Стало шумно. Нинкина подруга, сняв с ноги «лодочку», терла пятку и морщилась, женщины в шалях о чем-то расспрашивали парней, то сокрушенно покачивая головами, то изумленно округляя глаза. Отдельно от всех стоял худощавый, с задумчивым выражением на лице, сосал сахар, перекатывая его во рту. Щеки худощавого то округлялись, то обмусоленный кусочек возникал в зубах.
— Кончились леденчики-то? — обратился к нему парень в коротковатом пиджаке.
— Давно.
— Зубы, гляди, испортишь.
— Хрен с ними.
— Не можешь без сладкого-то?
— Ага.
— Чудно. — Парень в коротковатом пиджаке покрутил головой. — Правильное тебе прозвище придумали — Ландрин.
Я увидел еще одну дверь — низенькую, скособоченную.
— Сортир, — сказал мне Щукин. — Сразу налево и еще раз налево. Воняет оттуда, когда ветер в нашу сторону дует, но, — он усмехнулся, — жалобу подать некому.
Мне хотелось поговорить с ним, а еще больше хотелось есть. Щукин, видимо, догадался об этом — пригласил к столу. Сиденьем служили доски, положенные на ящики: три, чтобы не прогибались, с одной стороны, три — с другой. Нинка демонстративно села около меня. Парень в кепке исподтишка показал мне кулак.

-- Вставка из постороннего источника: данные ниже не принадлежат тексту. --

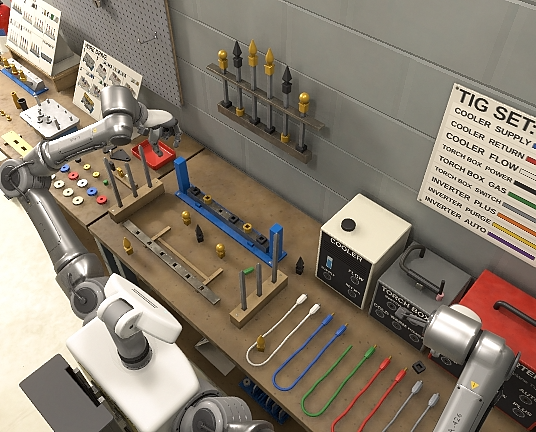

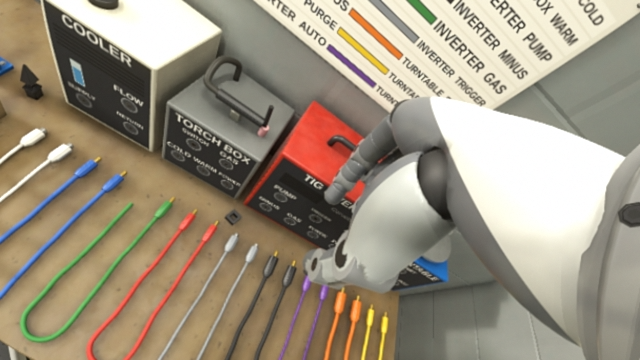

Похрустывали огурчики, по подбородку тек помидорный сок, пальцы сделались от рыбы липкими, самогон был противным на вкус, но крепким. Я почувствовал — ударило в голову, и все, даже парень в кепке, стало приятным. Я ощущал Нинкино бедро, но не осмеливался взглянуть на нее, не сомневался, что понравился ей так же, как она понравилась мне, но уверял себя: ничего такого не будет, мы — разные люди.
Булькал самогон. На дне миски остались прилипшие к нему плавнички и поблескивало стекшее с рыбы растительное масло. Женщина в кашемировом платье принесла еще помидоров — они покатились по столу, когда она вывалила их.
— А побациллистей ничего нет? — спросил парень в коротковатом пиджаке.
— Только сало.
— Тащи!
Сало оказалось толщиной в ладонь, густо обсыпанное крупной солью. Внутри было розоватым — я видел такое только на кубанских базарах. Парень в коротковатом пиджаке потер руки.
— Под это сало можно еще одну четверть выдуть и — ни в одном глазу.
Женщина в кашемировом платье улыбнулась, показав нам ямочки на щеках.
— Ты уже.
— С непривычки! — откликнулся парень в коротковатом пиджаке. — Три года за бесплатно вкалывал, жратва была — одно название. Если бы не амнистия по случаю Победы, то, наверное, каюк. Теперь вот жру, жру и все нажраться не могу.
— Пройдет, — сказал парень в кепке.
За столом становилось все оживленней. Парни ругались, отпускали сальные шуточки. Мне казалось: Нинке неприятно слушать брань. И я растерялся, когда она неожиданно выругалась, выругалась просто так, как часто произносят слово «кстати». В ответ на мой удивленный взгляд Нинка приподняла бровь, и я убедился — ничего не поняла.
— Что с ним, Хромой, делать будем? — Парень в кепке показал через плечо большим пальцем на меня.
Щукин ответил, но я не расслышал, лишь отметил про себя: у него теперь другое прозвище — Хромой…
10
Проснулся я от ломоты в висках. Во рту было сухо, тело казалось свинцовым. Я лежал на топчане, накрытый байковым одеялом, сапоги валялись на полу, около них темнел, напоминая толстую змею, мой ремень. Скосив глаза, увидел смятую подушку в ситцевой наволочке с цветочками, ощутил едва уловимый запах, очень приятный, и понял: Нинка провела ночь на этом же топчане. Постарался вспомнить, как очутился на нем, но в памяти был провал.